The Chinese e-commerce sector has experienced unrivalled development in the last decade, turning China into the largest e-commerce market in the world. Online retail, for fashion, groceries and even cars, is becoming part of local consumers’ daily habits thanks to an always-on smartphone-focused approach.
It is therefore no coincidence that brands and retailers from all over the world are eager to launch on China’s online platforms. The five steps below should provide a basic overview of what foreign retails should consider before taking the step into the market.
1. Conduct your market research
Will your product actually sell in China? Are there local or international competitors already in your space and already in the market? Make sure you do the obvious market research at the very first stage, before spending a lot of money and time establishing an e-commerce presence.
Looking at where overseas Chinese visitors go shopping and what they buy can be a great piece of low-cost early research to find out what Chinese consumers like and don’t like. If you can, make a trip to China and have a look for yourself to see if there are competitor products, how they’re priced, and the quality of them. Try to build a profile of your ideal customer, as identifying who will be most receptive to your brand heritage and story will help determine which geographical areas and demographics to target.
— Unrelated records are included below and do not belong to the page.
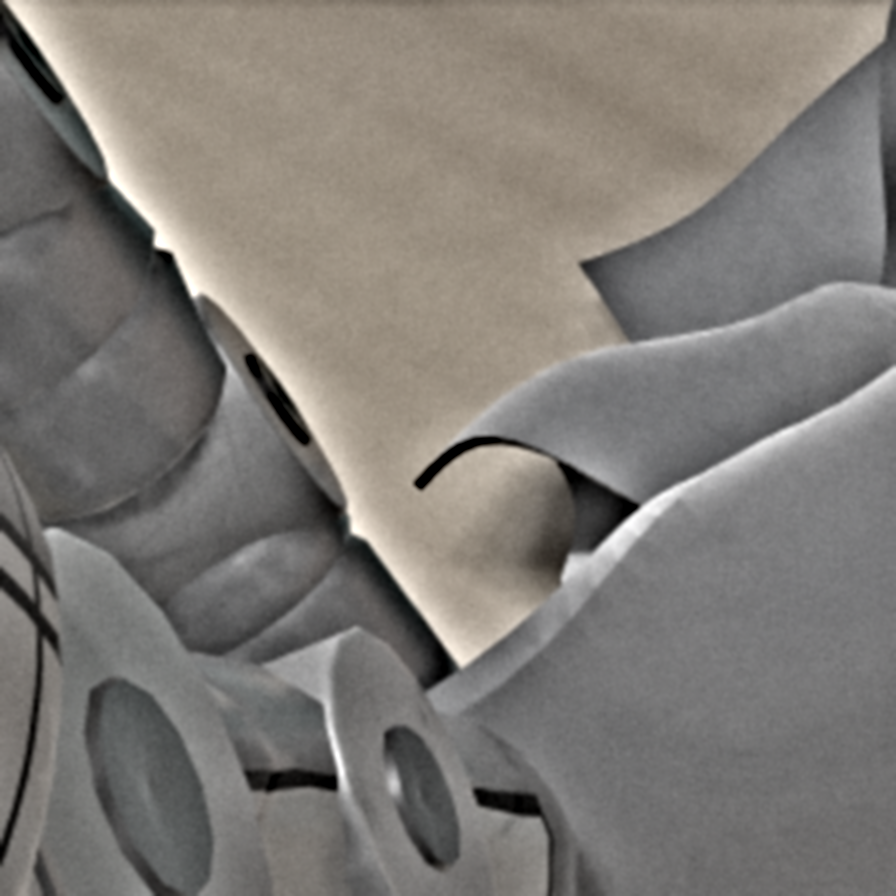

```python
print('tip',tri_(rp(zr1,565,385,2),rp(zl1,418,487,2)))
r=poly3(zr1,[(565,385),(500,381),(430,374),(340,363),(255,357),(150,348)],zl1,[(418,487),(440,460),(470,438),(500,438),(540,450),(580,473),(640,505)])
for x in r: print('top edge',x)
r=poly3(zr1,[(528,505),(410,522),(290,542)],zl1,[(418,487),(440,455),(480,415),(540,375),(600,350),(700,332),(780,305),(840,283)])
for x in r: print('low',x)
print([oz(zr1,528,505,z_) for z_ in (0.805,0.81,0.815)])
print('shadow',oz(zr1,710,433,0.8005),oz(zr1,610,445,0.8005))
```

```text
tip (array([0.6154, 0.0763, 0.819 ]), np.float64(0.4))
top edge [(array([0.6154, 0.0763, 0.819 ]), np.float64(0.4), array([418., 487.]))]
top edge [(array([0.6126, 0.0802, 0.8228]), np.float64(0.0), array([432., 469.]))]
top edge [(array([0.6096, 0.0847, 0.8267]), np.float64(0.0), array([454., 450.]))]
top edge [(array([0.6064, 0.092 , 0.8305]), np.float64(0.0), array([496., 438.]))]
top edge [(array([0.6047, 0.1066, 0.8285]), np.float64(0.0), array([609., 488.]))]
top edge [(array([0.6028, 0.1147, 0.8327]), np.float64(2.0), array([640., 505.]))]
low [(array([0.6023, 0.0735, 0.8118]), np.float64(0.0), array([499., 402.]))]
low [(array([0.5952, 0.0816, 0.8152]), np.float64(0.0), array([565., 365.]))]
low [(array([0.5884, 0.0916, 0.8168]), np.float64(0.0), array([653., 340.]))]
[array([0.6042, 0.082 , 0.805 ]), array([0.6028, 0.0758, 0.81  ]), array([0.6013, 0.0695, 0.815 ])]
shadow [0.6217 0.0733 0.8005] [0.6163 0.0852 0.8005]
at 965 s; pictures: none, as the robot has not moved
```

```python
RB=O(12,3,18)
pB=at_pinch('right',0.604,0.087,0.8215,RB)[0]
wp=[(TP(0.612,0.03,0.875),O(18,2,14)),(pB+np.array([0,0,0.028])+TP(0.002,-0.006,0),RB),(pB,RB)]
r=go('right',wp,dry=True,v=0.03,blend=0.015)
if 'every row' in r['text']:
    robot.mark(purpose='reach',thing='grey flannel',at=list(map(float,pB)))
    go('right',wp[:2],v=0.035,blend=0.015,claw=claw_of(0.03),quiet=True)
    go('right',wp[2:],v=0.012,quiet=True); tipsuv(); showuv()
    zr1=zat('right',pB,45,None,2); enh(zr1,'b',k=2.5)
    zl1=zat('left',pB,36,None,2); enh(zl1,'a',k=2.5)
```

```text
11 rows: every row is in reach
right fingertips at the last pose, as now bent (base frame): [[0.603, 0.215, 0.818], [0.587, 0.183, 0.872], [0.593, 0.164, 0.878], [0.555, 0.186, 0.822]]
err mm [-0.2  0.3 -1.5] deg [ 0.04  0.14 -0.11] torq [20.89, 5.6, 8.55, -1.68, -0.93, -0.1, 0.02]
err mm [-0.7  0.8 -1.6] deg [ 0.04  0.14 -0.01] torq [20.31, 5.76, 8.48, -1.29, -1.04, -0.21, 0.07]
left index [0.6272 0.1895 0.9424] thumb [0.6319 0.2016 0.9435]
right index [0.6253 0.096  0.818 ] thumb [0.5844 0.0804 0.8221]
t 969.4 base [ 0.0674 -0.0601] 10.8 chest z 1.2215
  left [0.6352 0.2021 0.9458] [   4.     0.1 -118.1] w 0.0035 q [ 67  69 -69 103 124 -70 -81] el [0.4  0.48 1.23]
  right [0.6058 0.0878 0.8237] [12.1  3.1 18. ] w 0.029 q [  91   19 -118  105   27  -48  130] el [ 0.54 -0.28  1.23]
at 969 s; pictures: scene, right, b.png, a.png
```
China has multiple consumer bases: young and old, rural and urban, top-tier and lower tier, luxury and bulk buy – so determining the customer profile for your brand is essential.
2. Choose the right platform
China has many e-commerce platforms that target a whole range of different audiences. Some are targeting luxury spenders, some are aimed at group buyers. Some focus on first-tier cities whilst others target the third- and fourth-tier cities. Make sure you know your audience so that you can work with the most suitable platform for your needs. TMall Global, JD.com Worldwide and Xiao Hong Shu are three of the larger platforms that enable Cross Border E-Commerce (CBEC) sales but there are a many more out there.
TMall (for domestic sales) and TMall Global (for CBEC sales) are owned by Alibaba and see record-breaking sales revenues every year during the November 11th Singles Day. TMall is popular with shoppers looking for luxury, accessories and general FMCGs. JD (Jindong) initially started out as the go-to site for electric appliances but has now branched out to cover everything from fresh food to clothing to cosmetics. Xiao Hong Shu (Little Red Book) has become incredibly poplar among China’s youth and affluent women living in urban coastal regions of China.
Selling into China also doesn’t have to mean working with an e-commerce platform. Increasingly, companies are also using their own website to sell directly into market, which offers more control, higher margins and better data collection but also involves a lot of work making your global website China-friendly.
3. Make sure you are legal
The advent of new cross border e-commerce (CBEC) regulations allows overseas sellers to sell directly into China without having to have a registered Chinese entity at all. Nearly all major Chinese e-commerce platforms have a ‘global’ or ‘international’ element to allow international sellers to use the platform via CBEC without having to have a Chinese set up.
CBEC obviously also has a more limited reach than with a Chinese entity and presence on the ground. But CBEC is great for testing the market, with a lower risk entry route that lets you dip your toe in the water and gradually build from there. However, don’t expect overnight results – a good marketing strategy and budget is essential to be heard through all the noise.
Some of the larger e-commerce platforms won’t work with smaller start-ups, regardless of where you are from, and most require foreign companies to work with a Third Party (TP) who can manage the platform, logistics, and customer service. Companies without trademark registration also find themselves rejected from nearly all sites, partly to stop time-wasters and counterfeiters.
4. Know your licenses and tax
The Chinese government launched a positive list in 2016 that featured 1,142 product categories that could be legally imported into China via CBEC. This was updated in 2018 with a further 151 items added. The positive list covers many product categories, including clothing, some food and drink products, beauty and more; but there are still many products that are not licensed for sale via this route. Any products not on this positive list are subject to limitations, product registration, licensing or tariffs and include products such as baby milk powder, cosmetics, health food and medical devices.
For products not on the positive list, it is worth considering working with a licensed local agent or a third-party company that can help navigate the often complex paperwork involved in the registration process. Standard tariffs, tax and VAT will be included on the products and vary depending on the product in question and the price of the product. VAT and duties are usually paid by the buyer at the time of purchase.
5. Get your logistics in place
There are multiple ways of getting goods sold via CBEC to your consumer in China. Some platforms, such as Tmall Global, offer a ‘fulfilled by’ service much like Amazon, while relatively smaller platforms rely on the vendor to fulfil themselves. This can either be done through a bonded warehouse in a free trade zone – which requires a partner to manage the process but greatly improves the consumer experience and delivery time – or by shipping directly to the consumer from overseas via postal channels. This takes longer to deliver and requires the buyer to deal with paying duties on arrival but reduces stock management issues and risk for the vendor. It is important to be sure that the route you choose is right for your price point and product type – providers such as Royal Mail offer different services to suit different retailers’ needs.